Возмущения Дороты кощунственными словами никто не услышал — все, даже пан Белорецкий, бросились рассматривать и щупать дракона. Пристальный взгляд обнаруживал, что чучело очень старое, местами чешуя осыпалась...
— Бедненький... — Зося погладила свислочского дракона по черной спине. На миг показалось, что он заурчит и завиляет хвостом — Ной и Влад, например, судя по их взглядам, поступали бы именно так.
— А мне бабушка рассказывала, что на Высокой горе, там, где сейчас Юбилейный рынок, жил дракон самых что ни на есть европейских размеров, — сообщил Ной. — И питался, как положено — красивыми девушками. Пока не наткнулся на ту, у которой имелся боевитый жених. Вонзил меч в драконово черное сердце... Но и сам был смертельно ранен. Так их и опустили в Свислочь — и дракона, и рыцаря в хрустальном гробу. Мы в детстве всматривались в то место, и, кажется, видели — на дне, из тины показываются змеевы ребра...
— Вечно цмок во всем виноват... — проворчал Белорецкий. — Лишь однажды я слышал более справедливую трактовку, лирник пел на Нижнем рынке: "Откуда ни возьмись, взялся тот святой Юрий и убил невинного цмока"...
— А что случилось с невестой рыцаря? — спросила Дорота. Ной пожал плечами.
— Об этом история молчит. Или так и осталась невестой, или вышла замуж за другого... Какие еще варианты?
— Я знаю историю про одну невесту... Только не слишком веселую, — сказала Зося.
— Ну вот и расскажи! — обрадовался Влад. — А то все уже что-то рассказали, а вы, барышня, только с драконом возитесь.
Зося раздраженно фыркнула, но рассказ начала.
Однажды к матери пришла заказчица. Случилось это темным осенним вечером, когда голые ветви деревьев отчаянно тянутся к окнам, и последние мокрые листья, сорванные ветром, стучатся в стекло, словно самоубийцы. Заказчица была сухопарой и строгой немкой неопределенного возраста, в плоской шляпе с крохотной вуалью, неожиданно задиристо откинутой набок — видимо, ветер постарался. Немка осмотрела нашу квартиру, которая служила одновременно и мастерской, но невозможно было ничего прочитать на ее немного мужеподобном лице: презирала она нашу бедность, или ничего особенного в вынужденной скромности квартиры не видела?
Заказ был неожиданный: свадебное платье! Нет, не для нее самой — посетительница даже скривила губы в иронической улыбке, — а для дочери ее хозяев, шестнадцатилетней девушки. Вот и мерки все уже сняты — на листок записаны...
Мама моя растерялась — до сих пор ей не приходилось шить свадебные платья. Множество швей, однако, именно этим и занимаются... Тем более за деньги, которые гостья предложила, можно было заказать костюм в самом шикарном ателье на Губернаторской!
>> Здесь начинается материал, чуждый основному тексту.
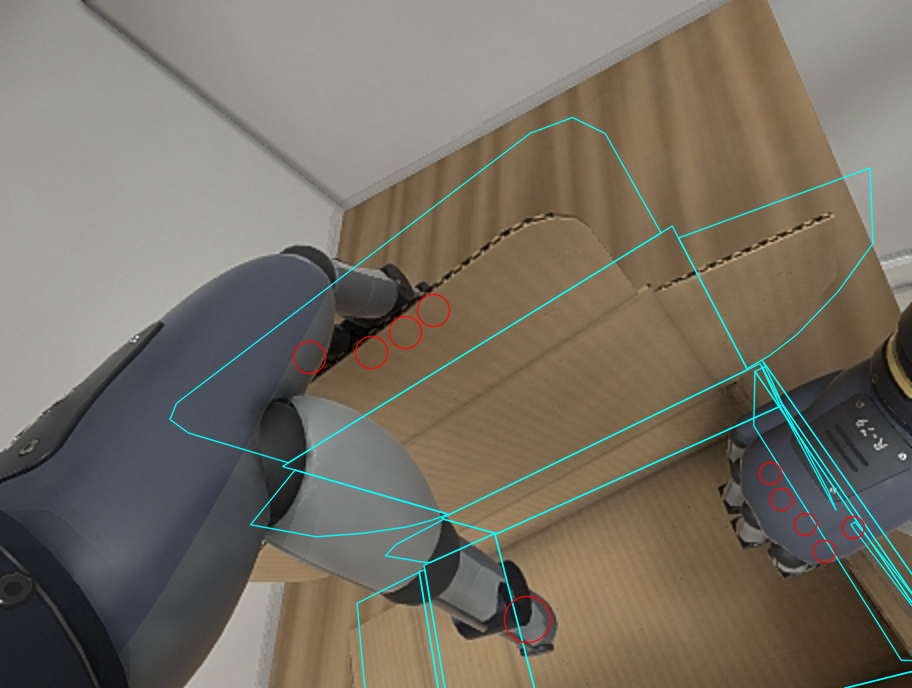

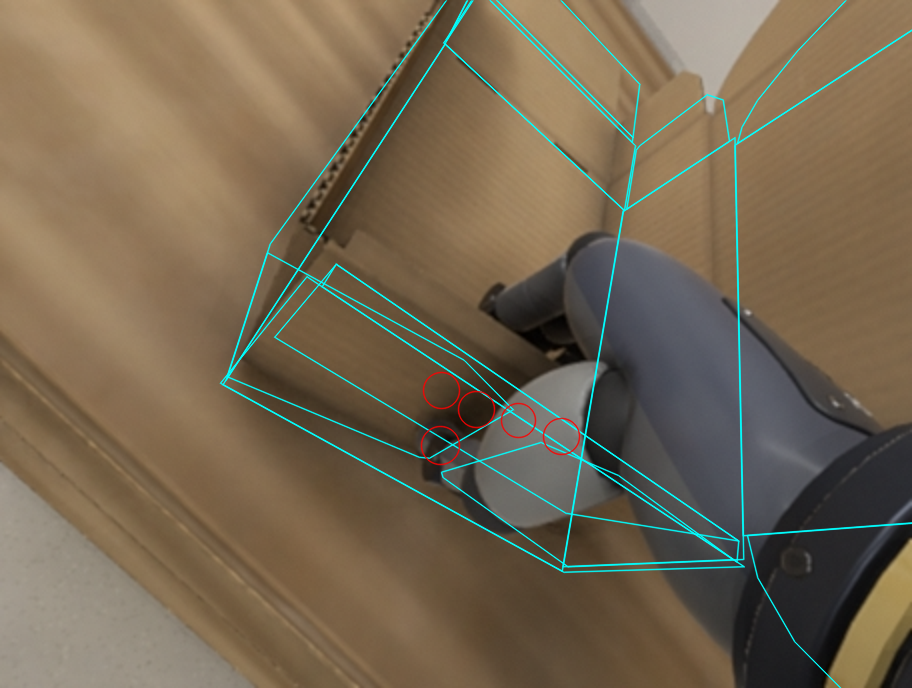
— Понимаете, фрау, мы не хотели бы обращаться в известное ателье! – с некоторой неловкостью в голосе ответила немка. — Нам нужно, чтобы наряд был сшит за двое суток, фасон, украшения — все на ваше усмотрение. И... чтобы об этом вы особенно никому не рассказывали.
Аванс был буквально всунут в мамины руки...
— А где состоится венчание? — успела только спросить мама. Немка немного промедлила с ответом:
— В костеле на Золотой Горке, фрау. Я приду за заказом в субботу утром.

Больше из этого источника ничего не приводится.